Daratumumab, an IgG1k monoclonal antibody, binds to CD38, leading to an apoptotic response in the cells through either antibody- or CDC. Bortezomib specifically and reversibly inhibits the threonine residue of the 26S proteasome, resulting in a loss of cell cycle and regulatory proteins and eventual cell death. ADCC = antibody dependent cell mediated cytotoxicity, ADCP = antibody dependent cellular phagocytosis, CDC = complement-dependent cytotoxicity, MAC = mitochondrial apoptosis-induced channel, NK = natural killer
The 2019 IMWG Recommendations on Imaging
The most recent IMWG consensus guidelines issued in 2019 emphasize the importance of using sensitive imaging methods to detect small or minimal disease and to assess the response accurately [7]. Hence, low-dose whole-body CT (LDWBCT), WBMRI, and 18F-FDG PET/CT have become important imaging modalities for MM [20]. Furthermore, the 2019 IMWG guidelines recommend the optimal use of imaging methods at different disease stages in MM and for different purposes (Fig. 5). This is further discussed below.
Fig. 5. 2019 International Myeloma Working Group recommendations for the imaging algorithm for MM.

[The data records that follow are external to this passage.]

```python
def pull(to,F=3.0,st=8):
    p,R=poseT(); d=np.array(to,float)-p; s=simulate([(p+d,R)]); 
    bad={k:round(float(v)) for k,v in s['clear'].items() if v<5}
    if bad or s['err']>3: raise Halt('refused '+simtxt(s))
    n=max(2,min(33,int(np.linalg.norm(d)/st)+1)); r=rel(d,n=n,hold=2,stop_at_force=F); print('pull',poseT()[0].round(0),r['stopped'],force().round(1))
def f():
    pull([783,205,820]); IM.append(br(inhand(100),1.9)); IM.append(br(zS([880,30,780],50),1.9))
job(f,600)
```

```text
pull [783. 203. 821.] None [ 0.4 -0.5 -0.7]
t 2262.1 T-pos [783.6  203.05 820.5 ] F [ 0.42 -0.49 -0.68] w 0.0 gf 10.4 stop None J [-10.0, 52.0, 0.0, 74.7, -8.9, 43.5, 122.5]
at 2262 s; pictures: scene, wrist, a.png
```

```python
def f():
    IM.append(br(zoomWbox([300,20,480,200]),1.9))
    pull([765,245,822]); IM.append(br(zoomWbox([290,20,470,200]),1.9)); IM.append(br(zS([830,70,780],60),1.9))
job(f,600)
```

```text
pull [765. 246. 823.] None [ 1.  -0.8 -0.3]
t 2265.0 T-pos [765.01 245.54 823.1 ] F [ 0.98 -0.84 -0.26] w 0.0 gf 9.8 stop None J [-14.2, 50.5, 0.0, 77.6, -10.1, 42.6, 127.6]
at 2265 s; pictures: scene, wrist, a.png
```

A. Imaging algorithm for diagnosis and staging. B. Imaging algorithm for the treatment response. FDG = fluorodeoxyglucose, LDWBCT = low-dose whole-body CT, MGUS = monoclonal gammopathy of undetermined significance, MM = multiple myeloma, WBMRI = whole-body MRI
Diagnosis and Staging
MM can be categorized into three stages using either the Durie-Salmon Staging System or the revised International Staging System (Table 5). Imaging plays an important role in the diagnosis and staging of MM [21]. In previous years, a skeletal survey using X-rays was the main imaging tool for the detection of lytic bone lesions in patients with MM. However, the IMWG now recommends whole-body FDG PET/CT, LDWBCT, or MRI of the whole body or spine, depending on the availability of each imaging modality in the clinical setting. As mentioned in the revised criteria for MM, a single osteolytic bone lesion ≥ 5 mm seen on CT (including LDWBCT) or on 18F-FDG PET/CT is now regarded as meeting the CRAB criteria regardless of its visibility on skeletal radiography. However, an increased uptake on 18F-FDG PET/CT requires evidence of underlying osteolytic bone lesions in the CT portion to be considered adequate for the diagnosis of MM. The IMWG recommends that a bone densitometry study is not adequate to diagnose MM. Moreover, the presence of osteoporosis or vertebral compression fractures without evidence of lytic bone lesions is also not sufficient for this diagnosis. This is because of the difficulty in detecting generalized osteoporosis using conventional X-rays, and because osteoporosis can be influenced by a variety of factors such as aging [5].
Table 5. Multiple Myeloma Staging System.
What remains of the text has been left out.